Since the share price has a history of following net income, then we would argue that a 45% increase in earnings would suggest a 45% increase in the share price over five years. That would take the price from $544.32 (at the close on January 12) to $833.63 in five years.
That’s quite an optimistic forecast for a stock that’s been given an F grade by the Seeking Alpha platform. The elements of the grade consist of:
P/E Non-GAAP FWD: 25.67 vs. the Healthcare sector median of 18.58.
PEG NON-GAAP FWD: 2.74 vs. 2.18 for the sector.
EV/EBIDTA FWD: 22.24 vs. 13.50 for the sector.
Price/Sales FWD: 4.93 vs. 4.04 for the sector.
The components also include an F for the low dividend yield, of 0.26%. Turning to other ratings, Quants give Thermo a Hold rating, while a Seeking Alpha analyst gave it a Buy, and Wall Street analysts rate it a Buy as well. Even with the rating positives, one could surmise that this stock is expensive at the moment.
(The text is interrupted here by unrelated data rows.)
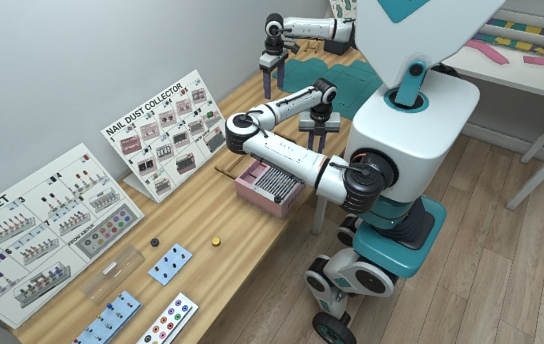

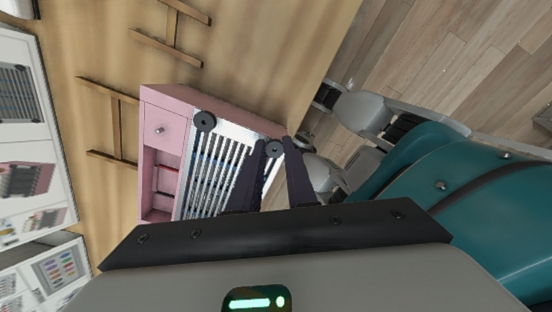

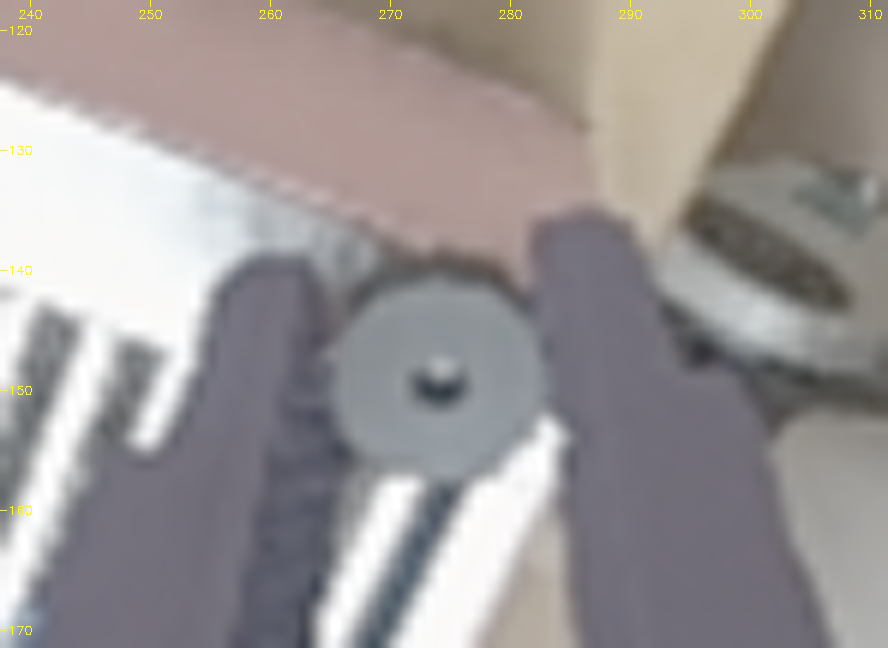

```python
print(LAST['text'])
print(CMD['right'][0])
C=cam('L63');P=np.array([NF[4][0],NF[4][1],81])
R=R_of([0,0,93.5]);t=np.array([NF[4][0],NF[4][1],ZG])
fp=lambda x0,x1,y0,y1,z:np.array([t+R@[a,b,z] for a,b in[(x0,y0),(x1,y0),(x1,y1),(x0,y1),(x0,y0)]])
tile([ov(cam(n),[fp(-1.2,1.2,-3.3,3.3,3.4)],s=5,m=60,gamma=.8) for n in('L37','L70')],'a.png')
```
It is all about your investment horizon. Shares are fairly valued over the medium-to-long term. In the near-term, it is tough to justify buying the stock. On the other hand, with the chance that the stock may appreciate greatly five years from now, it may be a sweet bargain.
As with any biopharma stock, innovation is a central theme. We are optimistic on the company’s earnings forecasts given the drivers and we will go with a rather high revenue growth over the next decade. There is a continuous flow of innovative products and many in the pipeline, boosting our revenue estimates even further.
Conclusion
The company is also well backed up by the market, with institutions actively buying the stock. Marketbeat has it that analysts have rated the stock at buy going forward, with the price target being consistently upgraded.
The continuing investments that Thermo Fisher Scientific may make in the coming future will further accelerate growth of the company and add value to shareholders. Shareholders got $3.5 billion of stock buybacks and dividends. Overall, we are pleased with the performance of the industry. This is a blue chip stock with vast growth potential as demonstrated in its financials.
Analyst’s Disclosure: I/we have no stock, option or similar derivative position in any of the companies mentioned, and no plans to initiate any such positions within the next 72 hours. I wrote this article myself, and it expresses my own opinions. I am not receiving compensation for it (other than from Seeking Alpha). I have no business relationship with any company whose stock is mentioned in this article.